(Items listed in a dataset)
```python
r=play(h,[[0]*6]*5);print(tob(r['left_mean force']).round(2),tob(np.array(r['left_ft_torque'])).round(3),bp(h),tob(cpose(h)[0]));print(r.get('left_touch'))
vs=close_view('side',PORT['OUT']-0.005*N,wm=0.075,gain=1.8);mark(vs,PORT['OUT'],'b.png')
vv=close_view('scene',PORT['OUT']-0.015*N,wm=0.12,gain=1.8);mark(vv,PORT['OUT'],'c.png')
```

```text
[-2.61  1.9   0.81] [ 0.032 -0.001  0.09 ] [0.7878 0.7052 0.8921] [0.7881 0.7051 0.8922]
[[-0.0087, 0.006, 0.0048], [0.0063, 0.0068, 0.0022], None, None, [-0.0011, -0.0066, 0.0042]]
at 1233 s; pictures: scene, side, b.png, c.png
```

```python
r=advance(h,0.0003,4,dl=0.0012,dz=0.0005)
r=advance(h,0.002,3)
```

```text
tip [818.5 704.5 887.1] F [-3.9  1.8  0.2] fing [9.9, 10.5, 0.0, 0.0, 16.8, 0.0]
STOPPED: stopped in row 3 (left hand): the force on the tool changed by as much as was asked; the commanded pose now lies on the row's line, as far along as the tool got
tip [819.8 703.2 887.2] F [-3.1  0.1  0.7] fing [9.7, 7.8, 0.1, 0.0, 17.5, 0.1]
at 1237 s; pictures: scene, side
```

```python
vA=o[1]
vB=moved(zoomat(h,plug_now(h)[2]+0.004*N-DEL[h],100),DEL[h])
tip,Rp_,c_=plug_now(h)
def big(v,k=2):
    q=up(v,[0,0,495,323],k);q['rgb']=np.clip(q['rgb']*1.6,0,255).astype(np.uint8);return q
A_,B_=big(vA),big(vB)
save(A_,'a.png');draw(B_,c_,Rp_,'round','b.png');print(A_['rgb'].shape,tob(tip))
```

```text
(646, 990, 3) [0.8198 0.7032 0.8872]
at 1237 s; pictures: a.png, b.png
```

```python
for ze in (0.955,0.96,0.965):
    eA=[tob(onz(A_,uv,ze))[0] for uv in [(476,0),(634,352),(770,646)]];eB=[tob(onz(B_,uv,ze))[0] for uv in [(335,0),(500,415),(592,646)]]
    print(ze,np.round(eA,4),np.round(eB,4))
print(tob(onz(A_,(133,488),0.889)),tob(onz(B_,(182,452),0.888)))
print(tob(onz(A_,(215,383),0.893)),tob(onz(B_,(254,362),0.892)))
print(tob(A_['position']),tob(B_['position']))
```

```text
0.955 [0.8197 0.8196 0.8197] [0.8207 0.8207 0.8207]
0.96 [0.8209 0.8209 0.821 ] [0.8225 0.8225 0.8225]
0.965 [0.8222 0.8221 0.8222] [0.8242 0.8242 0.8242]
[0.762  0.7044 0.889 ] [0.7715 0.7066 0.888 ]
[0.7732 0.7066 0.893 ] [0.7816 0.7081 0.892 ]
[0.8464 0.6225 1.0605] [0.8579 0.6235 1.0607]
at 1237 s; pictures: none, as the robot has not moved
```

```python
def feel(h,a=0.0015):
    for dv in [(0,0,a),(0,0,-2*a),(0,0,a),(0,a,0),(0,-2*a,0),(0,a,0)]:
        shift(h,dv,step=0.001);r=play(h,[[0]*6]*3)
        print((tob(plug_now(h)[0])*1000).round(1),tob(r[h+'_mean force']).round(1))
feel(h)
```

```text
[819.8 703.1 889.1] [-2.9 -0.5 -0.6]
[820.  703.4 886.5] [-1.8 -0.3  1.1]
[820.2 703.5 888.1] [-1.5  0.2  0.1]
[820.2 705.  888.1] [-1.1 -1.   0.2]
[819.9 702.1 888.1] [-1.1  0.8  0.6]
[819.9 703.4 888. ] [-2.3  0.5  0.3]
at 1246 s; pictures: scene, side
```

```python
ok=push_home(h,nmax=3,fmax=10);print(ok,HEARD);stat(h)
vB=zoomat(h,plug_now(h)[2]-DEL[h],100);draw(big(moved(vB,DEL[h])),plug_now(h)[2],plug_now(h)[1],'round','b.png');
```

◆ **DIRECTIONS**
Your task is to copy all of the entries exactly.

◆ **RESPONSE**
```python
r=play(h,[[0]*6]*5);print(tob(r['left_mean force']).round(2),tob(np.array(r['left_ft_torque'])).round(3),bp(h),tob(cpose(h)[0]));print(r.get('left_touch'))
vs=close_view('side',PORT['OUT']-0.005*N,wm=0.075,gain=1.8);mark(vs,PORT['OUT'],'b.png')
vv=close_view('scene',PORT['OUT']-0.015*N,wm=0.12,gain=1.8);mark(vv,PORT['OUT'],'c.png')
```

```text
[-2.61  1.9   0.81] [ 0.032 -0.001  0.09 ] [0.7878 0.7052 0.8921] [0.7881 0.7051 0.8922]
[[-0.0087, 0.006, 0.0048], [0.0063, 0.0068, 0.0022], None, None, [-0.0011, -0.0066, 0.0042]]
at 1233 s; pictures: scene, side, b.png, c.png
```

```python
r=advance(h,0.0003,4,dl=0.0012,dz=0.0005)
r=advance(h,0.002,3)
```

```text
tip [818.5 704.5 887.1] F [-3.9  1.8  0.2] fing [9.9, 10.5, 0.0, 0.0, 16.8, 0.0]
STOPPED: stopped in row 3 (left hand): the force on the tool changed by as much as was asked; the commanded pose now lies on the row's line, as far along as the tool got
tip [819.8 703.2 887.2] F [-3.1  0.1  0.7] fing [9.7, 7.8, 0.1, 0.0, 17.5, 0.1]
at 1237 s; pictures: scene, side
```

```python
vA=o[1]
vB=moved(zoomat(h,plug_now(h)[2]+0.004*N-DEL[h],100),DEL[h])
tip,Rp_,c_=plug_now(h)
def big(v,k=2):
    q=up(v,[0,0,495,323],k);q['rgb']=np.clip(q['rgb']*1.6,0,255).astype(np.uint8);return q
A_,B_=big(vA),big(vB)
save(A_,'a.png');draw(B_,c_,Rp_,'round','b.png');print(A_['rgb'].shape,tob(tip))
```

```text
(646, 990, 3) [0.8198 0.7032 0.8872]
at 1237 s; pictures: a.png, b.png
```

```python
for ze in (0.955,0.96,0.965):
    eA=[tob(onz(A_,uv,ze))[0] for uv in [(476,0),(634,352),(770,646)]];eB=[tob(onz(B_,uv,ze))[0] for uv in [(335,0),(500,415),(592,646)]]
    print(ze,np.round(eA,4),np.round(eB,4))
print(tob(onz(A_,(133,488),0.889)),tob(onz(B_,(182,452),0.888)))
print(tob(onz(A_,(215,383),0.893)),tob(onz(B_,(254,362),0.892)))
print(tob(A_['position']),tob(B_['position']))
```

```text
0.955 [0.8197 0.8196 0.8197] [0.8207 0.8207 0.8207]
0.96 [0.8209 0.8209 0.821 ] [0.8225 0.8225 0.8225]
0.965 [0.8222 0.8221 0.8222] [0.8242 0.8242 0.8242]
[0.762  0.7044 0.889 ] [0.7715 0.7066 0.888 ]
[0.7732 0.7066 0.893 ] [0.7816 0.7081 0.892 ]
[0.8464 0.6225 1.0605] [0.8579 0.6235 1.0607]
at 1237 s; pictures: none, as the robot has not moved
```

```python
def feel(h,a=0.0015):
    for dv in [(0,0,a),(0,0,-2*a),(0,0,a),(0,a,0),(0,-2*a,0),(0,a,0)]:
        shift(h,dv,step=0.001);r=play(h,[[0]*6]*3)
        print((tob(plug_now(h)[0])*1000).round(1),tob(r[h+'_mean force']).round(1))
feel(h)
```

```text
[819.8 703.1 889.1] [-2.9 -0.5 -0.6]
[820.  703.4 886.5] [-1.8 -0.3  1.1]
[820.2 703.5 888.1] [-1.5  0.2  0.1]
[820.2 705.  888.1] [-1.1 -1.   0.2]
[819.9 702.1 888.1] [-1.1  0.8  0.6]
[819.9 703.4 888. ] [-2.3  0.5  0.3]
at 1246 s; pictures: scene, side
```

```python
ok=push_home(h,nmax=3,fmax=10);print(ok,HEARD);stat(h)
vB=zoomat(h,plug_now(h)[2]-DEL[h],100);draw(big(moved(vB,DEL[h])),plug_now(h)[2],plug_now(h)[1],'round','b.png');
```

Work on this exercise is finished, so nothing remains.